FIGS. 13A-13B are cross sectional views of the stacked nanosheet transistors shown in FIGS. 12A and 12B, respectively, after removing the reestablished third block mask from the passive/diode device region, forming a top S/D region of a second conductivity type on each side of the top nanosheet transistor of the stacked nanosheet transistor in the logic device region, forming a second doped semiconductor pillar of the second conductivity type adjacent to the intrinsic semiconductor pillar, forming a second protective liner on each of the top S/D regions and laterally adjacent to the precursor passive/device protective liner, wherein the second protective liner and the precursor passive/device protective liner in the passive/diode device region collectively form a passive/device protective liner on top of the second doped semiconductor pillar, the intrinsic semiconductor pillar and the first doped semiconductor pillar (these three pillars collectively form a diode in the passive/diode device region), and forming an interlayer dielectric (ILD) layer in each of the logic device region and the passive/diode device region.

FIGS. 14A-14B are cross sectional views of the stacked nanosheet transistors shown in FIGS. 13A and 13B, respectively, after forming top S/D contact structures in the logic device region.

FIGS. 15A-15B are cross sectional views of the stacked nanosheet transistors shown in FIGS. 14A and 14B, respectively, after forming a frontside back-end-on-the-line (BEOL) structure and a carrier wafer in each of the logic device region and the passive/diode device region.

FIGS. 16A-16B are cross sectional views of the stacked nanosheet transistors shown in FIGS. 15A and 15B, respectively, after removing the substrate from each of the logic device region and the passive/diode device region.

FIGS. 17A-17B are cross sectional views of the stacked nanosheet transistors shown in FIGS. 16A and 16B, respectively, after further backside processing.

FIG. 18 is a cross sectional view of a semiconductor structure in accordance with another embodiment illustrating only the passive/diode device region.

FIG. 19 is a cross sectional view of a semiconductor structure in accordance with yet another embodiment illustrating only the passive/diode device region.

DETAILED DESCRIPTION

The present application will now be described in greater detail by referring to the following discussion and drawings that accompany the present application.
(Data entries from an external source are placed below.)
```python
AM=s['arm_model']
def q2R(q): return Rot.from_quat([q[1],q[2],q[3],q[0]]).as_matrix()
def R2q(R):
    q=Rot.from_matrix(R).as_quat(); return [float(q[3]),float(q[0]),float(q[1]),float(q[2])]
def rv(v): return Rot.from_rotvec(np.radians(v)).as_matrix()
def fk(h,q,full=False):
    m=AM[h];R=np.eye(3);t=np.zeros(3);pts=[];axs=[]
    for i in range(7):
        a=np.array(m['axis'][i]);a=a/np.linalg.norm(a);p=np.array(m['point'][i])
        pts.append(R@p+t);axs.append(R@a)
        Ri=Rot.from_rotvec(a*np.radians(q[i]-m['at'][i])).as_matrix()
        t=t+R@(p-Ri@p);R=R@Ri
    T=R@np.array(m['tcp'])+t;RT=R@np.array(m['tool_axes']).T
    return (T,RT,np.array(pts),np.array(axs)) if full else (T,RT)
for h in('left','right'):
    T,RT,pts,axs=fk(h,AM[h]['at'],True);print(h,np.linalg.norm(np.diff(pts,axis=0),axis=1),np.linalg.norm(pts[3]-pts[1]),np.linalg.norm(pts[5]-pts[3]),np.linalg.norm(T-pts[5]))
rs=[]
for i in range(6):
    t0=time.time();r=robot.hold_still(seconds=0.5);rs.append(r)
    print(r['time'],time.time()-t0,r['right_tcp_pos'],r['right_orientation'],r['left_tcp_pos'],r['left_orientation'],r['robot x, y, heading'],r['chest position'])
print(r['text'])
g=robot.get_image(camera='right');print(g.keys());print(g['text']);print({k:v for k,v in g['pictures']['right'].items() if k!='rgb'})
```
It is noted that the drawings of the present application are provided for illustrative purposes only and, as such, the drawings are not drawn to scale. It is also noted that like and corresponding elements are referred to by like reference numerals.

In the following description, numerous specific details are set forth, such as particular structures, components, materials, dimensions, processing steps and techniques, in order to provide an understanding of the various embodiments of the present application. However, it will be appreciated by one of ordinary skill in the art that the various embodiments of the present application may be practiced without these specific details. In other instances, well-known structures or processing steps have not been described in detail in order to avoid obscuring the present application.

It will be understood that when an element as a layer, region or substrate is referred to as being “on” or “over” another element, it can be directly on the other element or intervening elements may also be present. In contrast, when an element is referred to as being “directly on” or “directly over” another element, there are no intervening elements present. It will also be understood that when an element is referred to as being “beneath” or “under” another element, it can be directly beneath or under the other element, or intervening elements may be present. In contrast, when an element is referred to as being “directly beneath” or “directly under” another element, there are no intervening elements present.

The terms substantially, substantially similar, about, or any other term denoting functionally equivalent similarities refer to instances in which the difference in length, height, or orientation convey no practical difference between the definite recitation (e.g. the phrase sans the substantially similar term), and the substantially similar variations. In one embodiment, substantial (and its derivatives) denote a difference by a generally accepted engineering or manufacturing tolerance for similar devices, up to, for example, 10% deviation in value or 10° deviation in angle.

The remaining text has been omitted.